Virada amarga e o desabafo do comandante
A noite de quarta-feira tinha tudo para ser de festa para o povo cruzmaltino. Mas o que começou como um sonho no Paraguai terminou em pesadelo. Após a dolorida derrota de virada para o Olimpia pela Copa Sul-Americana, nosso técnico Renato Gaúcho, que não pôde ficar à beira do campo por uma suspensão da Conmebol, usou as redes sociais para colocar o dedo na ferida e explicar o que aconteceu.
Para o comandante do Gigante da Colina, a história do jogo tem um divisor de águas claro: a expulsão de um dos nossos guerreiros. Em suas palavras, o time estava controlando a situação, mesmo sob a pressão inicial dos paraguaios.
“Sofremos uma pressão muito grande do Olímpia, mas a equipe soube suportar bem o momento do jogo. Conseguimos fazer o gol e estávamos bem na partida”, analisou Renato. “Infelizmente tivemos uma expulsão, e com um jogador a menos ficou muito difícil aguentar a pressão até o fim. O Olímpia conseguiu a virada”, lamentou o treinador. É de cortar o coração, mas é a pura verdade. Jogar com um a menos no caldeirão deles é missão quase impossível.
Do céu ao inferno: o filme do jogo
Quem assistiu à partida sentiu na pele a montanha-russa de emoções. O Vascão, com a raça que lhe é peculiar, aguentou o bombardeio inicial no Defensores del Chaco.
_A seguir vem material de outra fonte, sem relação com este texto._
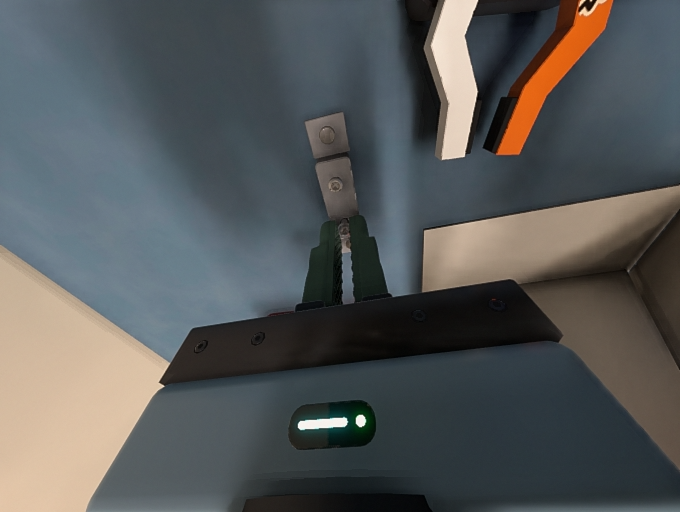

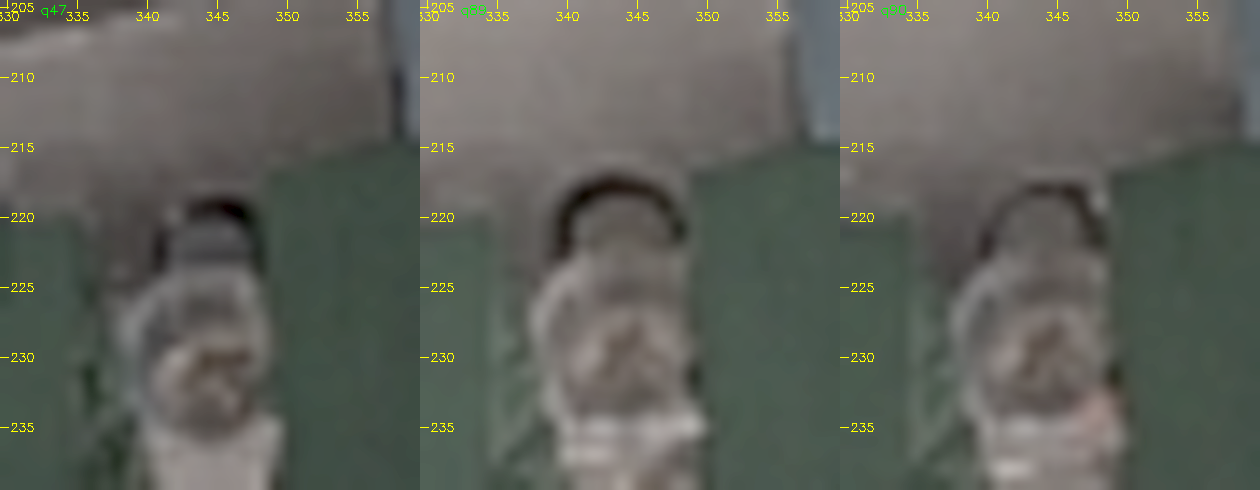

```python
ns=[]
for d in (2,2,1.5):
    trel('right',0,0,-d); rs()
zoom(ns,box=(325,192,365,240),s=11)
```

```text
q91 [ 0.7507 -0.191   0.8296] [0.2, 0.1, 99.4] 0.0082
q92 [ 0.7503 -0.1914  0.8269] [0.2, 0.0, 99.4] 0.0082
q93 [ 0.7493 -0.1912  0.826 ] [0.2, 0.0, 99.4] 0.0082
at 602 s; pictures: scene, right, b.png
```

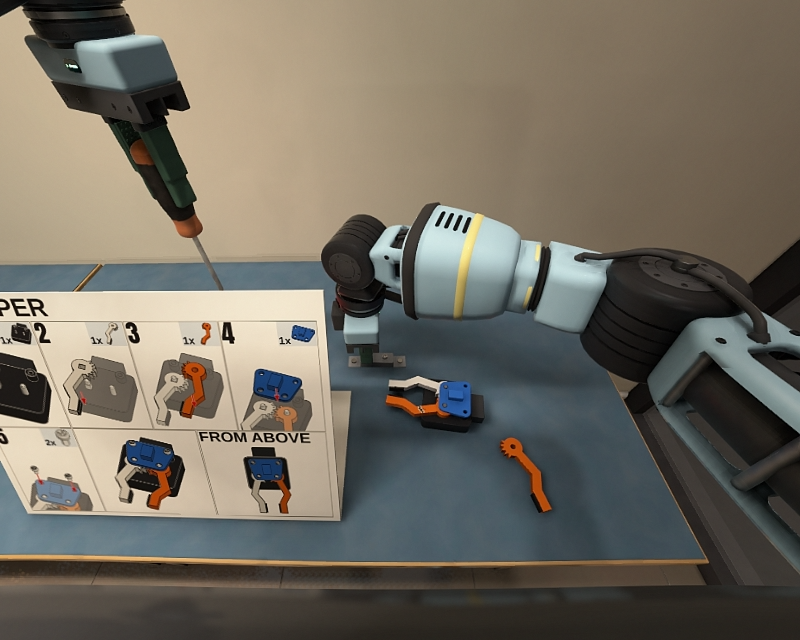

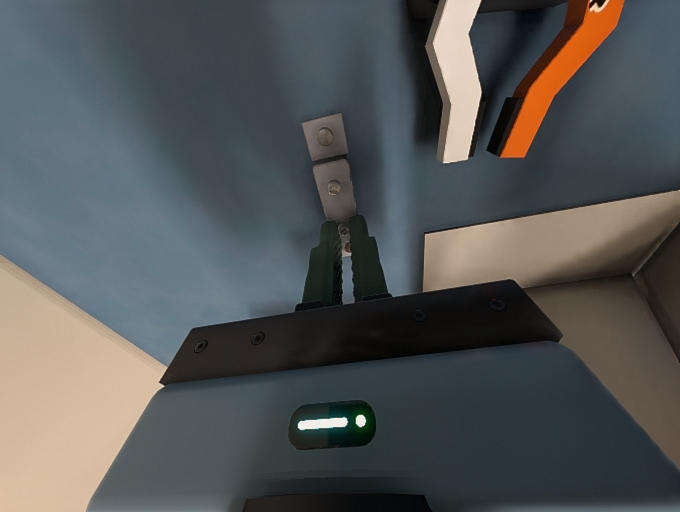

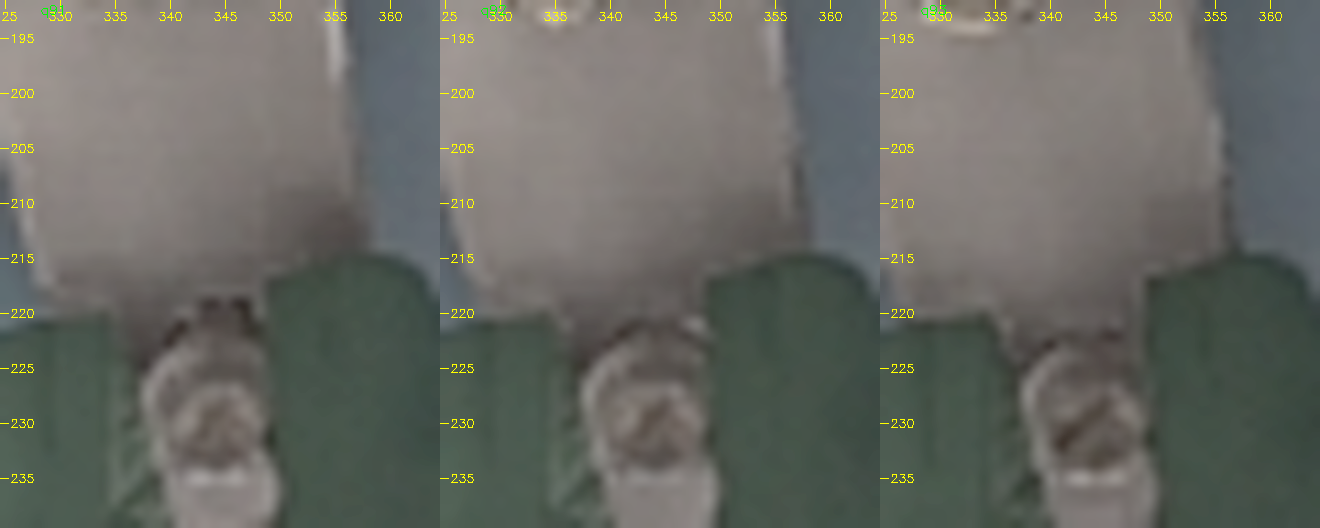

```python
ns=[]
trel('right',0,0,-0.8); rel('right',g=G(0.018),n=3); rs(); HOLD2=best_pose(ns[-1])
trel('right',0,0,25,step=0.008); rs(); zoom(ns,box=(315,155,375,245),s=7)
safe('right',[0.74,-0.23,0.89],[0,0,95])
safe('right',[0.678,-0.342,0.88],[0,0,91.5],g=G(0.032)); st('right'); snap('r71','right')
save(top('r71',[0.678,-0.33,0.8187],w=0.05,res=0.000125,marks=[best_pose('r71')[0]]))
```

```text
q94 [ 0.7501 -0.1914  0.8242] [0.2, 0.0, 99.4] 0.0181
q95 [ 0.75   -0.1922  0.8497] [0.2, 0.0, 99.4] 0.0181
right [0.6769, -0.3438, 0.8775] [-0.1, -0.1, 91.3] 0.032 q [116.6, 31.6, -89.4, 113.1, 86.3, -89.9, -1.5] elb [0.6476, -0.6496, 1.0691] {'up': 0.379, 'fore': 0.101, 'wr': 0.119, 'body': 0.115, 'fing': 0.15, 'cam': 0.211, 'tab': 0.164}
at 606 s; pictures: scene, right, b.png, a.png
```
E como o futebol recompensa os valentes, fomos nós que abrimos o placar. Cuesta, nosso zagueiro-artilheiro, balançou as redes e encheu a torcida vascaína de esperança. Parecia que a classificação antecipada viria.
Mas o destino, às vezes, é cruel com o Almirante. O cenário mudou da água para o vinho com a expulsão do nosso jogador João Victor Fonseca. A partir daí, o que se viu foi um massacre. Com um homem a mais, o Olimpia cresceu e partiu para cima com tudo. A virada foi uma consequência dolorosa, com os gols de Mateo Gamarra, Sebástian Ferreira e Sandoval selando nossa derrota.
Não dá para culpar os que ficaram. Lutaram até o fim, mas a desvantagem numérica foi fatal. Uma noite para esquecer, mas que serve de lição para a sequência da temporada.
E agora, Gigante? A situação na Sul-Americana
O tropeço no Paraguai custou caro. Muito caro. Perdemos a chance de ouro de encaminhar a classificação e, para piorar, agora não dependemos mais apenas das nossas próprias forças para garantir o primeiro lugar do grupo na competição continental.
A estrada ficou mais difícil, mais tortuosa. Agora é hora de juntar os cacos, levantar a cabeça e lutar com ainda mais força nas próximas batalhas. O Gigante da Colina é forjado na adversidade, e não será essa derrota que irá nos derrubar. A torcida que nunca abandona seguirá apoiando, como sempre fez.
Ficha técnica da batalha em Assunção
Para quem não acompanhou ou quer relembrar os detalhes desta noite sofrida, aqui está a ficha completa da partida.
- Competição: Copa Sul-Americana
- Data e Horário: Quarta-feira, 20 de maio de 2026, às 19h (de Brasília)
- Local: Estádio Defensores del Chaco, em Assunção (PAR)
- Arbitragem: Wilmar Roldán (COL), auxiliado por Alexander Guzman (COL) e Sebastian Vela (COL). VAR: David Rodríguez (COL).
- Gols: Cuesta (VAS); Mateo Gamarra (OLI), Sebástian Ferreira (OLI) e Sandoval (OLI)
- Cartões Amarelos: Avellar (VAS), Tchê Tchê (VAS), Hugo Moura (VAS); Alex Franco (OLI), Bentaberry (OLI)
- Cartões Vermelhos: João Victor Fonseca (VAS) e Marcelo Salles (Técnico-VAS)
Escalação do Vasco da Gama:
- Léo Jardim; João Vitor Fonseca, Cuesta, Lucas Freitas e Avellar (Samuel); Hugo Moura, Ramon Rique (Walace Falcão) e Tchê Tchê; Nuno Moreira (Matheus França), Marino (JP) e David (Brenner).
Escalação do Olimpia:
- Olveira; Cáceres, Bentaberry, Mateo Gamarra e Alan Rodríguez; Alfaro, Alex Franco (Lezcano) e Quintana; Fernando Cardozo (Alfonso), Delmás (Sandoval) e Alcaraz.
Seguimos na luta. Porque ser Vasco é isso: cair, levantar e continuar acreditando. Sempre. Vamos subir, Vascão!